The Government’s decision to delay ending the sale of new, petrol and diesel cars and vans, is likely to have a limited impact on real world fleet strategies, says the Association of Fleet Professionals (AFP).
The Prime Minister, Rishi Sunak, announced last week that the ban would be pushed back five years from 2030 to 2035.
AFP chair Paul Hollick explained that the overwhelming reaction from the organisation’s members had been that the delay was a political move.
He said: “There is a sense of what you might characterise as annoyance surrounding this. Businesses have put in huge amounts of work on electrification and spent substantial sums.
“The fact that the deadline can then be moved in what appears to be a fairly arbitrary manner doesn’t endear the Government to fleets.
“Also, it should be acknowledged that many, many of our members take net zero very seriously at a corporate level and believe that we should be electrifying as quickly as possible, despite some of the obstacles that remain.
“There is a sense that the Government doesn’t necessarily share that priority.”
However, he said, the general consensus was that car fleet strategies would remain largely unaffected, while many van operators had already held strong doubts that the 2030 deadline could be met and the move to 2035 simply acted as an official acknowledgment.
“When it comes to cars, benefit-in-kind taxation hugely favouring EVs and the Zero Emissions Vehicle Mandate remain in place and there are apparently no plans to change them,” continued Hollick.
“This means fleets will continue to electrify their car fleets at a rapid pace and the Government’s decision will change little.”
Hollick believes that, within a few years and well before 2035, it may be quite difficult to buy a new non-electric vehicle anyway.
“The fact is that the UK forms a small part of the global car market and the decision to delay electrification here is not going to noticeably impact on manufacturer plans to end internal combustion engine production,” he said.
“The picture could be different for vans, though, we believe. It has become clear to many of our members over the last year or more that electrifying their light commercial vehicle fleets by the end of the decade was going to be a big ask.
“Neither the vehicle designs nor the charging infrastructure appear to be ready to meet the needs of all fleets, and there was a growing sense, at least among some, that this would have to be acknowledged sooner or later by the Government.”
Many AFP members will keep their plans for 2030 van electrification in place as part of their net zero strategies, claims Hollick.
“We have operators who are deeply committed to this target or even sooner at a corporate level and none of them have so far indicated any change plus, of course, the Zero Emissions Vehicle Mandate applies here, too,” he explained.
“However, we expect that some businesses will now attempt to slow van electrification, with plug-in hybrids perhaps acting as a medium-term stepping-stone.”
Used diesel sales and prices set to rise following ICE ban
Sales of used diesel cars up to four years old accounted for just 16.1% of cars sold in August, but that may change in the future following Sunak’s delay on banning new internal combustion engine (ICE) car sales until 2035, according to Indicata.
Its latest Market Watch report saw used diesel car sales fall to a record low in August while used petrol sales rose to 54.6% and hybrids and battery electric vehicles (BEVs) comprised 22.5% and 6.6% respectively.
However, Indicata UKs’ group sales director Jon Mitchell expects the PM’s announcement to inject new life into diesel sales and expects used prices to rise.
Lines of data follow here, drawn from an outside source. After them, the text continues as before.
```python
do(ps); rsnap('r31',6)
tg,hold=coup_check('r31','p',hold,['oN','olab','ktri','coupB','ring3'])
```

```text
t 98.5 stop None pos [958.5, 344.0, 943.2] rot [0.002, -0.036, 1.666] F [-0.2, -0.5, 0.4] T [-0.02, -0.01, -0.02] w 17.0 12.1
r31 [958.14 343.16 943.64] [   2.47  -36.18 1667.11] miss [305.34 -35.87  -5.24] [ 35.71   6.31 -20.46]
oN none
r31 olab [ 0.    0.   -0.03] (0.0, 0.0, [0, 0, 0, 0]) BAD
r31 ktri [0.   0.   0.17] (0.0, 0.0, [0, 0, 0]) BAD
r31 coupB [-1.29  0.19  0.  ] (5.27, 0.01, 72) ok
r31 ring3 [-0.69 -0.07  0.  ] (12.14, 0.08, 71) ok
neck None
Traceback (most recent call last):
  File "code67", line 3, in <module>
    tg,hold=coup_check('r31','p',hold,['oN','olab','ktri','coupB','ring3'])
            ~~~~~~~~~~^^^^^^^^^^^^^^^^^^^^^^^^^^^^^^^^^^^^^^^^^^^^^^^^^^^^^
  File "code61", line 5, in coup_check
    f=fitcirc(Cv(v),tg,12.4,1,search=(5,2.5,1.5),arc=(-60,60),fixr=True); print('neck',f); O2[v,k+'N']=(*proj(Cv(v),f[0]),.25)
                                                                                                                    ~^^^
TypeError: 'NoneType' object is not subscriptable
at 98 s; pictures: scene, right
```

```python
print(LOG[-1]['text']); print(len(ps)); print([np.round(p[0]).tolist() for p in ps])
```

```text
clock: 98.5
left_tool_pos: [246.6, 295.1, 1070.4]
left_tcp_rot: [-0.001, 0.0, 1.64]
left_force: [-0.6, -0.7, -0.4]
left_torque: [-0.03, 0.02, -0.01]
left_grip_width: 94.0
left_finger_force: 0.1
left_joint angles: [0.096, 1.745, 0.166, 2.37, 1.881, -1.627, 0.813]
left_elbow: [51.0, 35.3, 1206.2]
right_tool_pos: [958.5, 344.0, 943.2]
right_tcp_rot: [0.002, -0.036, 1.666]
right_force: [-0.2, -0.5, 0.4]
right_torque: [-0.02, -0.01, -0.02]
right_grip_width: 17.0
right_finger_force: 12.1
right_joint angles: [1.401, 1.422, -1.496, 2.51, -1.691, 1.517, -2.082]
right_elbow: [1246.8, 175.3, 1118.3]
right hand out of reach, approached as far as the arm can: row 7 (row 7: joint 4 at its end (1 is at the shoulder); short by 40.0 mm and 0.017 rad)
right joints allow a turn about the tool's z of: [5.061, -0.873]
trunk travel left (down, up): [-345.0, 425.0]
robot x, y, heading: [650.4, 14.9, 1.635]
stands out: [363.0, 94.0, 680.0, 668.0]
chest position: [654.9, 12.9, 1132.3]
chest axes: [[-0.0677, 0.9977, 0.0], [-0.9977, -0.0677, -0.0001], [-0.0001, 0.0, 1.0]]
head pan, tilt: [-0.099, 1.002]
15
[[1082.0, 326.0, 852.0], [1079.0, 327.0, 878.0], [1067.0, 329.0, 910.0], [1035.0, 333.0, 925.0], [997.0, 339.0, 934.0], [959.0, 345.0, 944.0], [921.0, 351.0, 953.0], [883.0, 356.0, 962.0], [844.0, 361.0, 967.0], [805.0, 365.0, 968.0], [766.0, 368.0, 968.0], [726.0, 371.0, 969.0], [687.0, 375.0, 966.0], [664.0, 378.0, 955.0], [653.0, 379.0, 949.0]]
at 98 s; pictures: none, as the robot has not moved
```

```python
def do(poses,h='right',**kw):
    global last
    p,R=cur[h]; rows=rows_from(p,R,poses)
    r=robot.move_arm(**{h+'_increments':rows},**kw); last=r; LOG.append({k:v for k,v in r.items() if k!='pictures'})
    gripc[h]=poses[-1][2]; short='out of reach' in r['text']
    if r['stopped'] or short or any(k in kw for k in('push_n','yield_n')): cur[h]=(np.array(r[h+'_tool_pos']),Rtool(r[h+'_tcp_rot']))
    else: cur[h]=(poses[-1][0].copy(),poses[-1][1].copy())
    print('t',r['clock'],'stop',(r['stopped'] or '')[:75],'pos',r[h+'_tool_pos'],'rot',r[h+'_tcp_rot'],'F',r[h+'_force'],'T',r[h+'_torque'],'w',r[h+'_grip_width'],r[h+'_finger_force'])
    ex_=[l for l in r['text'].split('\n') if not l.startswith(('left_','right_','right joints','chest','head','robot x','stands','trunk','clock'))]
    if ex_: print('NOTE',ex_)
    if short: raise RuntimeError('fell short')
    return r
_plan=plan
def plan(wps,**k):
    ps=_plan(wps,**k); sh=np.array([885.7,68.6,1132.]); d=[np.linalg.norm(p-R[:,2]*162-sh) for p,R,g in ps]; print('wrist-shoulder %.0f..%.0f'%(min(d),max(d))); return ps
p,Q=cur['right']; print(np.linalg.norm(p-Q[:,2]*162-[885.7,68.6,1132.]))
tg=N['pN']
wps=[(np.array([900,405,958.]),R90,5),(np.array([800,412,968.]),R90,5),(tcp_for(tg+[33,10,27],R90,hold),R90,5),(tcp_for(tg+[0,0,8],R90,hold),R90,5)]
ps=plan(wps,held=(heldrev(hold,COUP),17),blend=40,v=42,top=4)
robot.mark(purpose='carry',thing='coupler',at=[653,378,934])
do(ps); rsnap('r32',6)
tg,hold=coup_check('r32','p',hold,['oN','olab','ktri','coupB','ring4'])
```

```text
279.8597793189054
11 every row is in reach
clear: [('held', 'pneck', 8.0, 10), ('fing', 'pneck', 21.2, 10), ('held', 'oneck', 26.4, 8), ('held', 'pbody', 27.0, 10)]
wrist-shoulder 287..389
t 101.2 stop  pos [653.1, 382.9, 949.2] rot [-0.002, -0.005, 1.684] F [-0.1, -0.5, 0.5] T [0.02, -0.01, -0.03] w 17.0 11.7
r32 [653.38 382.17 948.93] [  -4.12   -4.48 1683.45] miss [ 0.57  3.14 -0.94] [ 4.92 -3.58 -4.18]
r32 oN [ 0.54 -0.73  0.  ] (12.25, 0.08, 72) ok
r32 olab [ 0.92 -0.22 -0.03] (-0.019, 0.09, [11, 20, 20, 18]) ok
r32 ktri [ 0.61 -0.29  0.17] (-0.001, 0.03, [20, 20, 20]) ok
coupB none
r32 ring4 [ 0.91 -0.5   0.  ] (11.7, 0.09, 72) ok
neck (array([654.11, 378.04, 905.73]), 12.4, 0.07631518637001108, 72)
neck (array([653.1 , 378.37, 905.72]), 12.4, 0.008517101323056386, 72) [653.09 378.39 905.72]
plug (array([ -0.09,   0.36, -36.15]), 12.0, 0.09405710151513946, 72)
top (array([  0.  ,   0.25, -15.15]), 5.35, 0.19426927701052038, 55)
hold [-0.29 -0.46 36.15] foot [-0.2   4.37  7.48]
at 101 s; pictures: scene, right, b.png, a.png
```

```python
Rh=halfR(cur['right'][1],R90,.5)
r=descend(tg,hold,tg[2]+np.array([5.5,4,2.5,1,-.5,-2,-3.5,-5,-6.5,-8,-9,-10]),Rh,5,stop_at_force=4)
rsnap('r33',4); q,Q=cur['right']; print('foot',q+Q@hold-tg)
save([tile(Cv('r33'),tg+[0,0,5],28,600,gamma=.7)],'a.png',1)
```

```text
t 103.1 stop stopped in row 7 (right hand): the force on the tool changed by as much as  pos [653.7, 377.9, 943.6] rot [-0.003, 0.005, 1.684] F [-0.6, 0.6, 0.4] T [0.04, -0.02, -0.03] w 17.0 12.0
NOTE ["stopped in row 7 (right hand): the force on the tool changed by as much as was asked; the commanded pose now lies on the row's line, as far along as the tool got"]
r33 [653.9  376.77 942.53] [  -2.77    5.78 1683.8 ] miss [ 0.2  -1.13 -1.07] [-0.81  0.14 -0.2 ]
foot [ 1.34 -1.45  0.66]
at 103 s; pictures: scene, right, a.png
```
“New car diesel sales have only fallen in recent years due to the 2030 deadline, but we could see sales of new and used diesel cars rise now that the ICE ban has been extended to 2035,” he said.
“Diesel engines still offer the best combination of fuel economy and practicality, particularly with larger SUV and 4x4 owners.
“And with used diesel stocks falling in line with new car sales for a number of years we could see demand exceeding supply which will push up prices.”
Indicata saw used EV prices fall again in August by 1.4% points which makes them 35.5% lower than in January 2022.
The fall in prices continues to speed up sales with the Market Days’ Supply (MDS) - derived from dividing the currently available supply of cars by the average daily retail sales rate over the past 45 days - of used EVs at just 45.7 days which is now the lowest in Europe.
The increased demand for used EVs is reinforced in August’s top three fastest-selling used cars all being alternative fuel – the Toyota Prius, the BMW i3 and the VW ID.3.
Meanwhile, the Ford Fiesta remains the UK’s top selling used car followed by the VW Golf, and Mercedes A-Class.
“The demand for used EVs continues to rise on the back of falling prices and the MDS has fallen to the lowest in Europe,” said Mitchell.
“It will be interesting to see how the Prime Minister’s recent announcement impacts the demand for used EVs as consumers now have more time to make the switch to electric.”